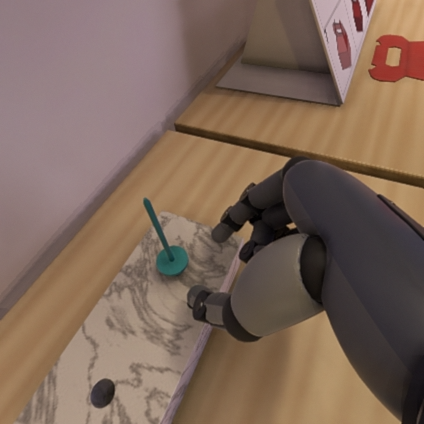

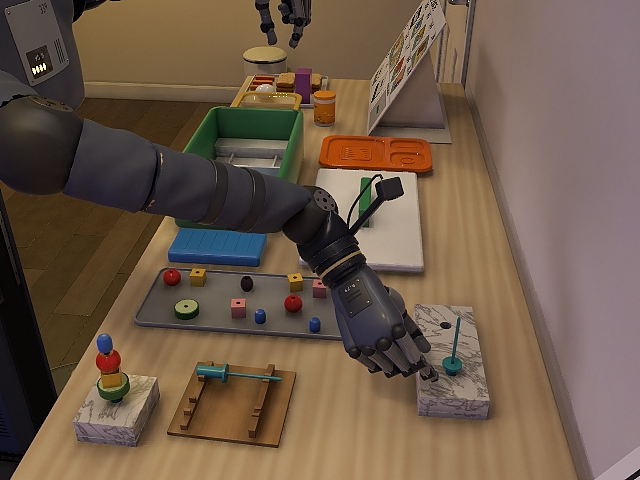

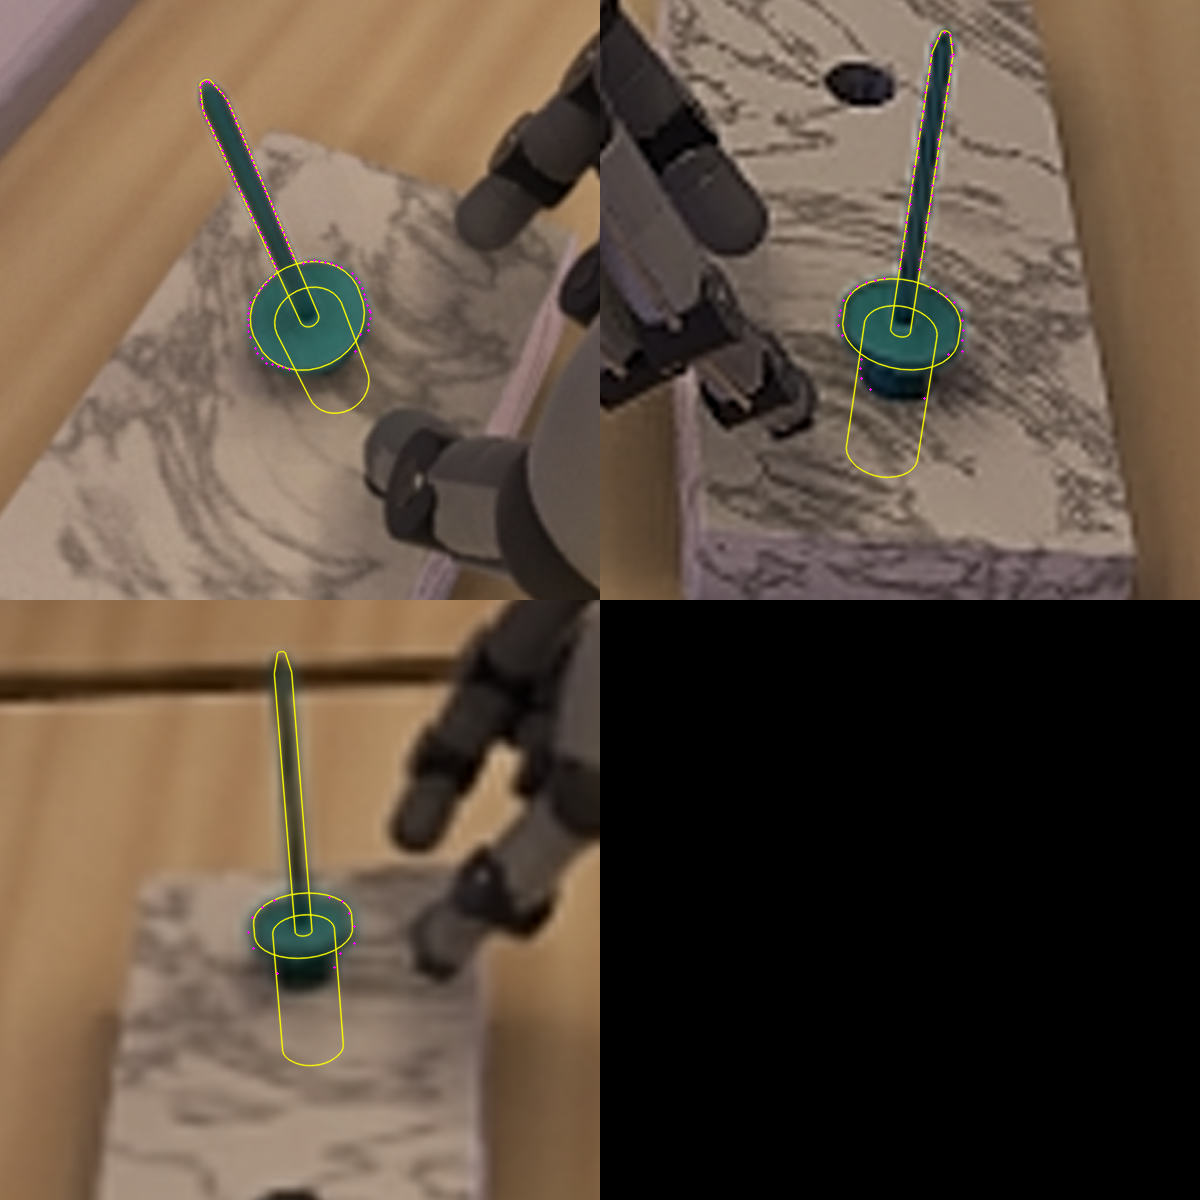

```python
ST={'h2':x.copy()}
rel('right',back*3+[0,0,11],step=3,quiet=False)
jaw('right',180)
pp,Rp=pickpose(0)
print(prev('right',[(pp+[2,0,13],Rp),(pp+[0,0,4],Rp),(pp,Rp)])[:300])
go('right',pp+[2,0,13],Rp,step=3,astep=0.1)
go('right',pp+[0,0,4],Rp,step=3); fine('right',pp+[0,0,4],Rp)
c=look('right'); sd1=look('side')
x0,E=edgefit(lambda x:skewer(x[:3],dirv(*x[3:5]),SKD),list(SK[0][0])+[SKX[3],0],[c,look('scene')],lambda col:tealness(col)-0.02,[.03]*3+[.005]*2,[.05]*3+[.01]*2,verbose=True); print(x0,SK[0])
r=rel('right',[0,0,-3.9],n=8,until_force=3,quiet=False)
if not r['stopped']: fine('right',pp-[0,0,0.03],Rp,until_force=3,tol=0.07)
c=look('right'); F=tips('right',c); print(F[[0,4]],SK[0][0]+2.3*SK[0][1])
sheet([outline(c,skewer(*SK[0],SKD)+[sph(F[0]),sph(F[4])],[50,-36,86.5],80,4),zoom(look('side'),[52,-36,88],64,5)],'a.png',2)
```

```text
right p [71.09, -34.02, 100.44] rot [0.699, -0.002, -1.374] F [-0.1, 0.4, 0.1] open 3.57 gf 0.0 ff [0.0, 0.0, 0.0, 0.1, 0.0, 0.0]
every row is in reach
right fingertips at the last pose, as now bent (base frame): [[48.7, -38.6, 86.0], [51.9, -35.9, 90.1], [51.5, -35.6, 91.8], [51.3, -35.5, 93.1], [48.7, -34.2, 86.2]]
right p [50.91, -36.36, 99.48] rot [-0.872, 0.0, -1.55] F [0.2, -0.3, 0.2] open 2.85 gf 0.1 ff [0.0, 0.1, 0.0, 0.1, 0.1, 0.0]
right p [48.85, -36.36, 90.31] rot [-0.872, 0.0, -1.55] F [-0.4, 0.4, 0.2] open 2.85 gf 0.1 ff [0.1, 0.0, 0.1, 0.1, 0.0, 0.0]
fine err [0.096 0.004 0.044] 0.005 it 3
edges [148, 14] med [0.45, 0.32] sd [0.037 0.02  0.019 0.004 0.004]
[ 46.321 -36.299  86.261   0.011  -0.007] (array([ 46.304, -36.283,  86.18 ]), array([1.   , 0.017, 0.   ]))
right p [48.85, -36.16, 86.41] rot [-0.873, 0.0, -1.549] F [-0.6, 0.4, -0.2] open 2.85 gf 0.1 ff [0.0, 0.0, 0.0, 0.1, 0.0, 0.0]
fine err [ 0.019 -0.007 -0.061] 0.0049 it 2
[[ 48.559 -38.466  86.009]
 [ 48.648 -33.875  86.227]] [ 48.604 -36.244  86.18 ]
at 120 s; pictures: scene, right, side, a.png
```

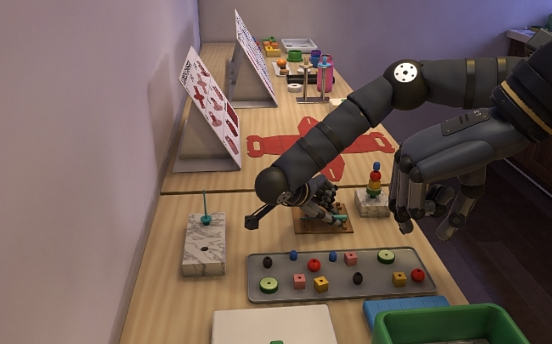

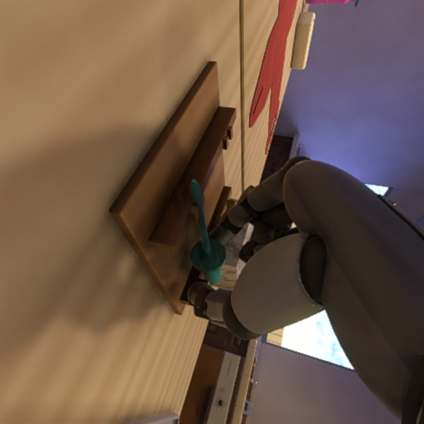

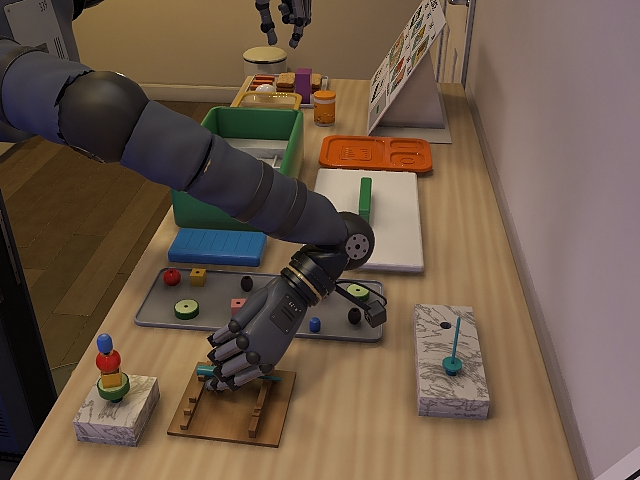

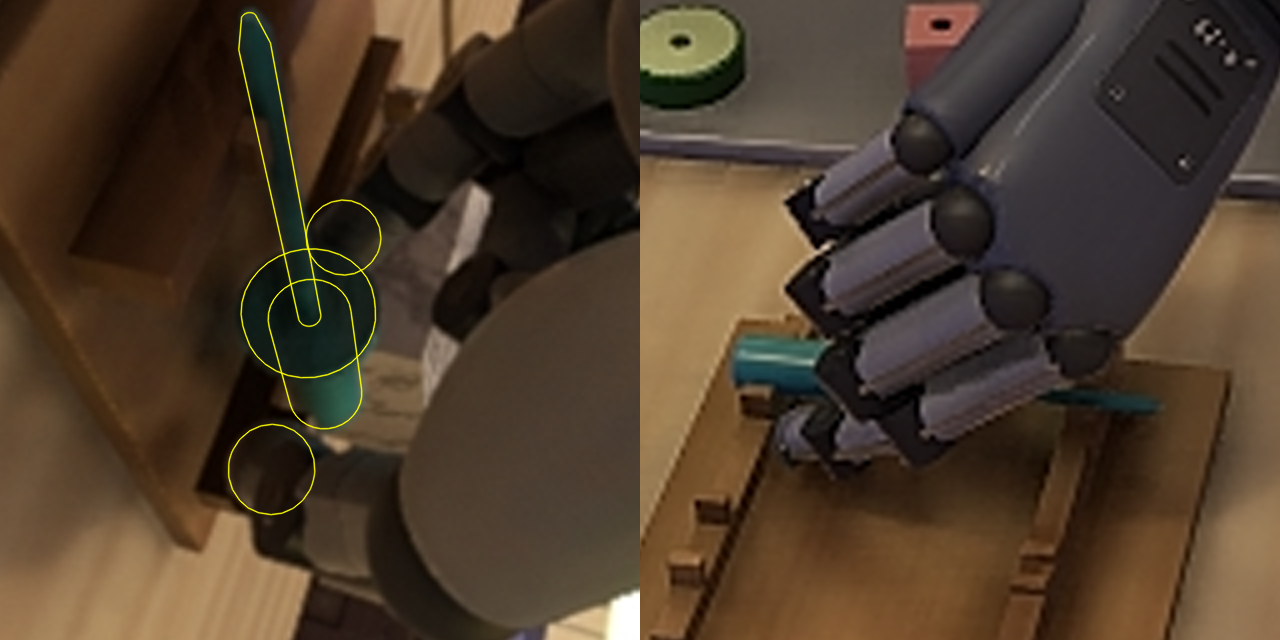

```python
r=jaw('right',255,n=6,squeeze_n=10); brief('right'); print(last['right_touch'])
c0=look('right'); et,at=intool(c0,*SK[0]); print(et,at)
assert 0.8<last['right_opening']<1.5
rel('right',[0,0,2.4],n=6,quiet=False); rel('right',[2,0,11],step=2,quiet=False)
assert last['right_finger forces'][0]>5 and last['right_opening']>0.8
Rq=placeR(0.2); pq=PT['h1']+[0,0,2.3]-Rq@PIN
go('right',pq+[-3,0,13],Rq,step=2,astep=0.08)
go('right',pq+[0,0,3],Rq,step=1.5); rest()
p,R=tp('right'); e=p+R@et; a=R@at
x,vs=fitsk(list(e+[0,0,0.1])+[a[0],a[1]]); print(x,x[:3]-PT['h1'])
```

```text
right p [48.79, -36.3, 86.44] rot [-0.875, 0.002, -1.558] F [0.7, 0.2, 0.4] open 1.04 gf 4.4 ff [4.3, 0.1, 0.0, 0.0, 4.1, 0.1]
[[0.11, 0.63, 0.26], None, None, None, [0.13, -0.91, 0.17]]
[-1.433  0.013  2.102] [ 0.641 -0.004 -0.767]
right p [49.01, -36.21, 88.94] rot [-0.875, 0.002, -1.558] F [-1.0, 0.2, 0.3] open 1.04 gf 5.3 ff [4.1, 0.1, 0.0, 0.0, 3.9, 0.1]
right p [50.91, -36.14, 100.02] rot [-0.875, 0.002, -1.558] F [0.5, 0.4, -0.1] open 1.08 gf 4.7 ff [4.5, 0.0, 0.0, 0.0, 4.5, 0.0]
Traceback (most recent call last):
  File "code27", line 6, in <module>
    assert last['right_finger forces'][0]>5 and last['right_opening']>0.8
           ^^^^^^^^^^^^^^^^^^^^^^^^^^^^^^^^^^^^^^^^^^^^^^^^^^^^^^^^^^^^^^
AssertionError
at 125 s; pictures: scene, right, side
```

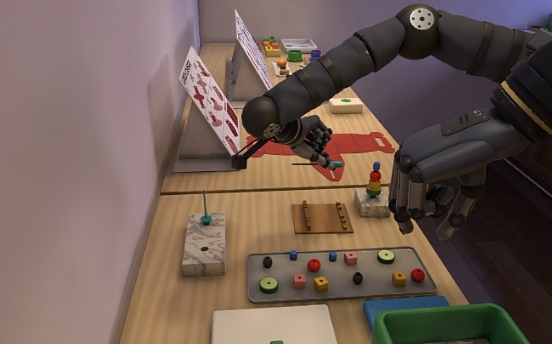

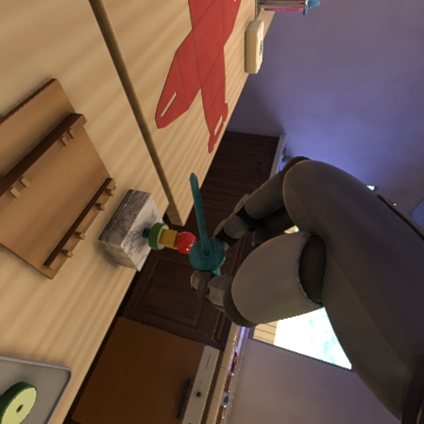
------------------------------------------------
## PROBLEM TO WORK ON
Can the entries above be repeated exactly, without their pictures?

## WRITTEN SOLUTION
```python
ST={'h2':x.copy()}
rel('right',back*3+[0,0,11],step=3,quiet=False)
jaw('right',180)
pp,Rp=pickpose(0)
print(prev('right',[(pp+[2,0,13],Rp),(pp+[0,0,4],Rp),(pp,Rp)])[:300])
go('right',pp+[2,0,13],Rp,step=3,astep=0.1)
go('right',pp+[0,0,4],Rp,step=3); fine('right',pp+[0,0,4],Rp)
c=look('right'); sd1=look('side')
x0,E=edgefit(lambda x:skewer(x[:3],dirv(*x[3:5]),SKD),list(SK[0][0])+[SKX[3],0],[c,look('scene')],lambda col:tealness(col)-0.02,[.03]*3+[.005]*2,[.05]*3+[.01]*2,verbose=True); print(x0,SK[0])
r=rel('right',[0,0,-3.9],n=8,until_force=3,quiet=False)
if not r['stopped']: fine('right',pp-[0,0,0.03],Rp,until_force=3,tol=0.07)
c=look('right'); F=tips('right',c); print(F[[0,4]],SK[0][0]+2.3*SK[0][1])
sheet([outline(c,skewer(*SK[0],SKD)+[sph(F[0]),sph(F[4])],[50,-36,86.5],80,4),zoom(look('side'),[52,-36,88],64,5)],'a.png',2)
```

```text
right p [71.09, -34.02, 100.44] rot [0.699, -0.002, -1.374] F [-0.1, 0.4, 0.1] open 3.57 gf 0.0 ff [0.0, 0.0, 0.0, 0.1, 0.0, 0.0]
every row is in reach
right fingertips at the last pose, as now bent (base frame): [[48.7, -38.6, 86.0], [51.9, -35.9, 90.1], [51.5, -35.6, 91.8], [51.3, -35.5, 93.1], [48.7, -34.2, 86.2]]
right p [50.91, -36.36, 99.48] rot [-0.872, 0.0, -1.55] F [0.2, -0.3, 0.2] open 2.85 gf 0.1 ff [0.0, 0.1, 0.0, 0.1, 0.1, 0.0]
right p [48.85, -36.36, 90.31] rot [-0.872, 0.0, -1.55] F [-0.4, 0.4, 0.2] open 2.85 gf 0.1 ff [0.1, 0.0, 0.1, 0.1, 0.0, 0.0]
fine err [0.096 0.004 0.044] 0.005 it 3
edges [148, 14] med [0.45, 0.32] sd [0.037 0.02  0.019 0.004 0.004]
[ 46.321 -36.299  86.261   0.011  -0.007] (array([ 46.304, -36.283,  86.18 ]), array([1.   , 0.017, 0.   ]))
right p [48.85, -36.16, 86.41] rot [-0.873, 0.0, -1.549] F [-0.6, 0.4, -0.2] open 2.85 gf 0.1 ff [0.0, 0.0, 0.0, 0.1, 0.0, 0.0]
fine err [ 0.019 -0.007 -0.061] 0.0049 it 2
[[ 48.559 -38.466  86.009]
 [ 48.648 -33.875  86.227]] [ 48.604 -36.244  86.18 ]
at 120 s; pictures: scene, right, side, a.png
```





```python
r=jaw('right',255,n=6,squeeze_n=10); brief('right'); print(last['right_touch'])
c0=look('right'); et,at=intool(c0,*SK[0]); print(et,at)
assert 0.8<last['right_opening']<1.5
rel('right',[0,0,2.4],n=6,quiet=False); rel('right',[2,0,11],step=2,quiet=False)
assert last['right_finger forces'][0]>5 and last['right_opening']>0.8
Rq=placeR(0.2); pq=PT['h1']+[0,0,2.3]-Rq@PIN
go('right',pq+[-3,0,13],Rq,step=2,astep=0.08)
go('right',pq+[0,0,3],Rq,step=1.5); rest()
p,R=tp('right'); e=p+R@et; a=R@at
x,vs=fitsk(list(e+[0,0,0.1])+[a[0],a[1]]); print(x,x[:3]-PT['h1'])
```

```text
right p [48.79, -36.3, 86.44] rot [-0.875, 0.002, -1.558] F [0.7, 0.2, 0.4] open 1.04 gf 4.4 ff [4.3, 0.1, 0.0, 0.0, 4.1, 0.1]
[[0.11, 0.63, 0.26], None, None, None, [0.13, -0.91, 0.17]]
[-1.433  0.013  2.102] [ 0.641 -0.004 -0.767]
right p [49.01, -36.21, 88.94] rot [-0.875, 0.002, -1.558] F [-1.0, 0.2, 0.3] open 1.04 gf 5.3 ff [4.1, 0.1, 0.0, 0.0, 3.9, 0.1]
right p [50.91, -36.14, 100.02] rot [-0.875, 0.002, -1.558] F [0.5, 0.4, -0.1] open 1.08 gf 4.7 ff [4.5, 0.0, 0.0, 0.0, 4.5, 0.0]
Traceback (most recent call last):
  File "code27", line 6, in <module>
    assert last['right_finger forces'][0]>5 and last['right_opening']>0.8
           ^^^^^^^^^^^^^^^^^^^^^^^^^^^^^^^^^^^^^^^^^^^^^^^^^^^^^^^^^^^^^^
AssertionError
at 125 s; pictures: scene, right, side
```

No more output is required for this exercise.